Le miracle de la réunification de Jerusalem, par Yéochoua Sultan
Ce soir, Jérusalem fête les quarante-quatre ans de sa réunification. La libération de Hébron est pour le lendemain, le 29 du mois de yar, du calendrier hébraïque. En six jours, Israël a été sauvé de ses agresseurs, qui avaient juré sa perte, unifiant leurs forces armées sous le commandement de Nasser, qui déclencha les hostilités en chassant la force internationale du Sinaï, en massant d'impressionnantes troupes à la frontière, et en étranglant le détroit de Tyran et l'économie israélienne. Cette histoire est un ensemble de miracles, et elle ne fait d'ailleurs pas partie des programmes des écoles de stratégies militaires américaines, qui ne s'intéressent qu'aux guerres naturelles.

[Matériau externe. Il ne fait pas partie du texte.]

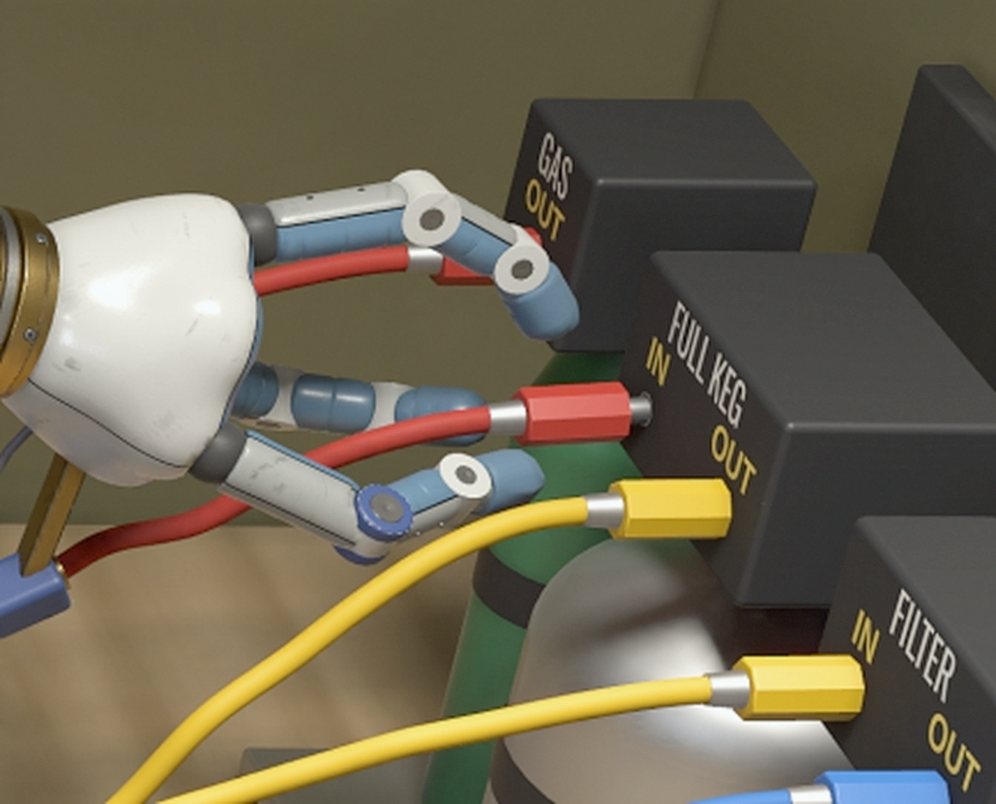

On peut sans risque d'exagération lui appliquer les termes de la prière de Hanoukka: «Tu as livré le grand nombre dans la main du petit nombre, des colosses dans les mains des faibles…». Il suffit de voir les difficultés endurées par les soldats de Tsahal, quand l'ennemi, sûr de sa robustesse physique, attaque sans ses armes, prêt à fracasser des crânes à coups de pierres, sachant que les Juifs reçoivent l'ordre de ne pas tirer sur les ennemis les plus acharnés, pourvu qu'ils n'aient pas d'armes à feu. De plus, si on veut objecter que l'armée d'Israël n'est pas restée inactive, il ne faut pas oublier que les Asmonéens se sont battus eux aussi avec abnégation.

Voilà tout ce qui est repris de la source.